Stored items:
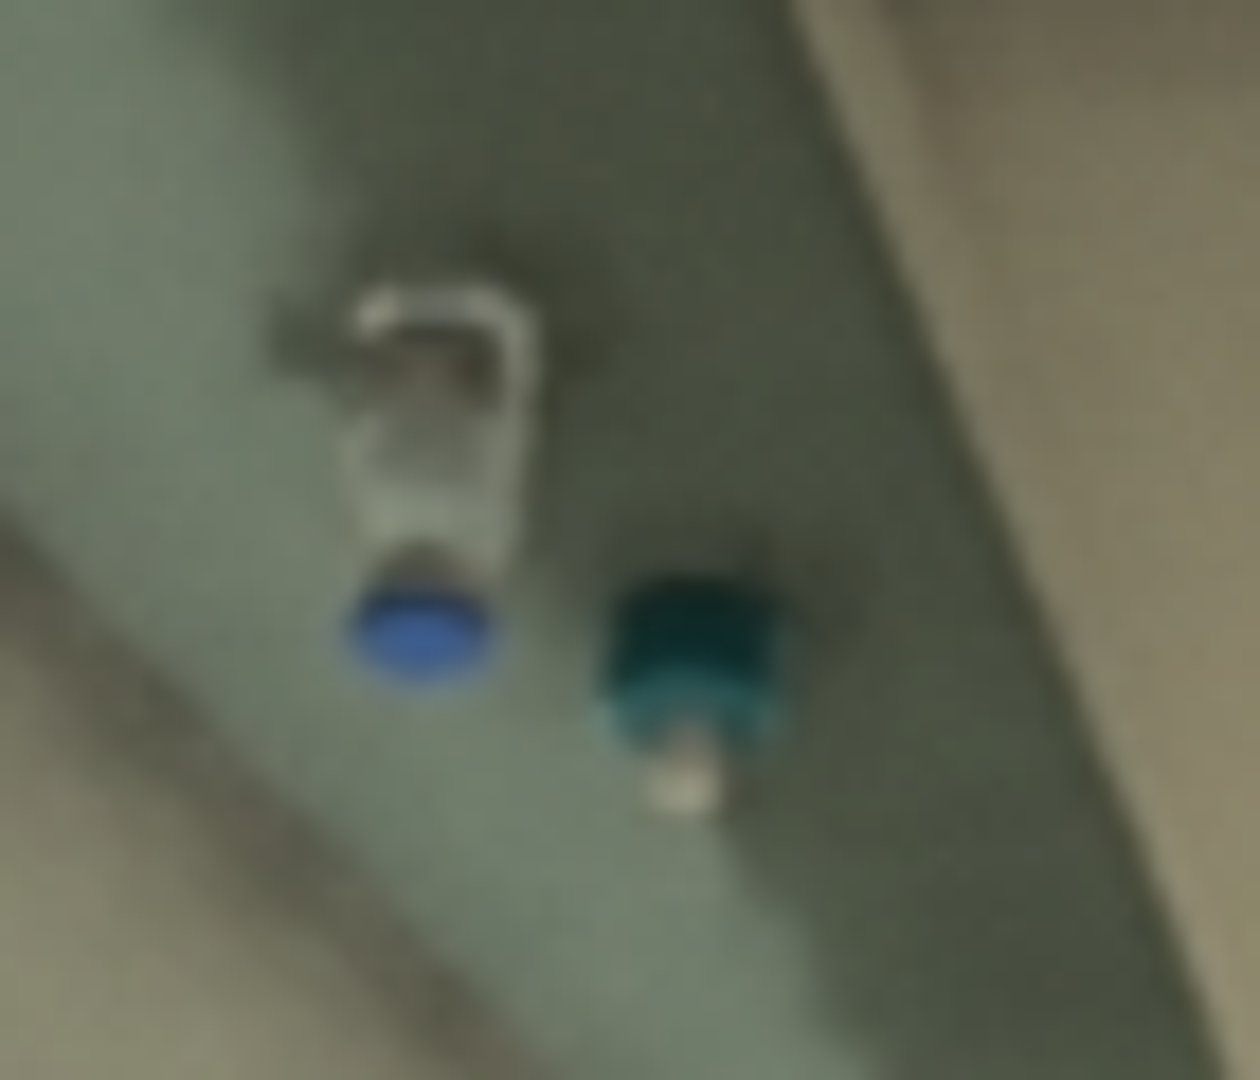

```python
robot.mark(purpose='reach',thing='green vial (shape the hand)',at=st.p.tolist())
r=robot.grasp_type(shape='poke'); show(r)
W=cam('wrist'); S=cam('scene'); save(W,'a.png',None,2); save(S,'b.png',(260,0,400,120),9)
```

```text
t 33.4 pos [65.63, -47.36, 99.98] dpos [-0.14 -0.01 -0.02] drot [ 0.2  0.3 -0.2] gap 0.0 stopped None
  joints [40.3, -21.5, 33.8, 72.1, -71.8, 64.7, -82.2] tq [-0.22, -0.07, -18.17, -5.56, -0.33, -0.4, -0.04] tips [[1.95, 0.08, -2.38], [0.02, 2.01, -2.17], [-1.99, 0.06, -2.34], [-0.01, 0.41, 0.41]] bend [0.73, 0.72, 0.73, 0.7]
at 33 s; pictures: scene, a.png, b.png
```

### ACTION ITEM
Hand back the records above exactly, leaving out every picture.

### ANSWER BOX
```python
robot.mark(purpose='reach',thing='green vial (shape the hand)',at=st.p.tolist())
r=robot.grasp_type(shape='poke'); show(r)
W=cam('wrist'); S=cam('scene'); save(W,'a.png',None,2); save(S,'b.png',(260,0,400,120),9)
```

```text
t 33.4 pos [65.63, -47.36, 99.98] dpos [-0.14 -0.01 -0.02] drot [ 0.2  0.3 -0.2] gap 0.0 stopped None
  joints [40.3, -21.5, 33.8, 72.1, -71.8, 64.7, -82.2] tq [-0.22, -0.07, -18.17, -5.56, -0.33, -0.4, -0.04] tips [[1.95, 0.08, -2.38], [0.02, 2.01, -2.17], [-1.99, 0.06, -2.34], [-0.01, 0.41, 0.41]] bend [0.73, 0.72, 0.73, 0.7]
at 33 s; pictures: scene, a.png, b.png
```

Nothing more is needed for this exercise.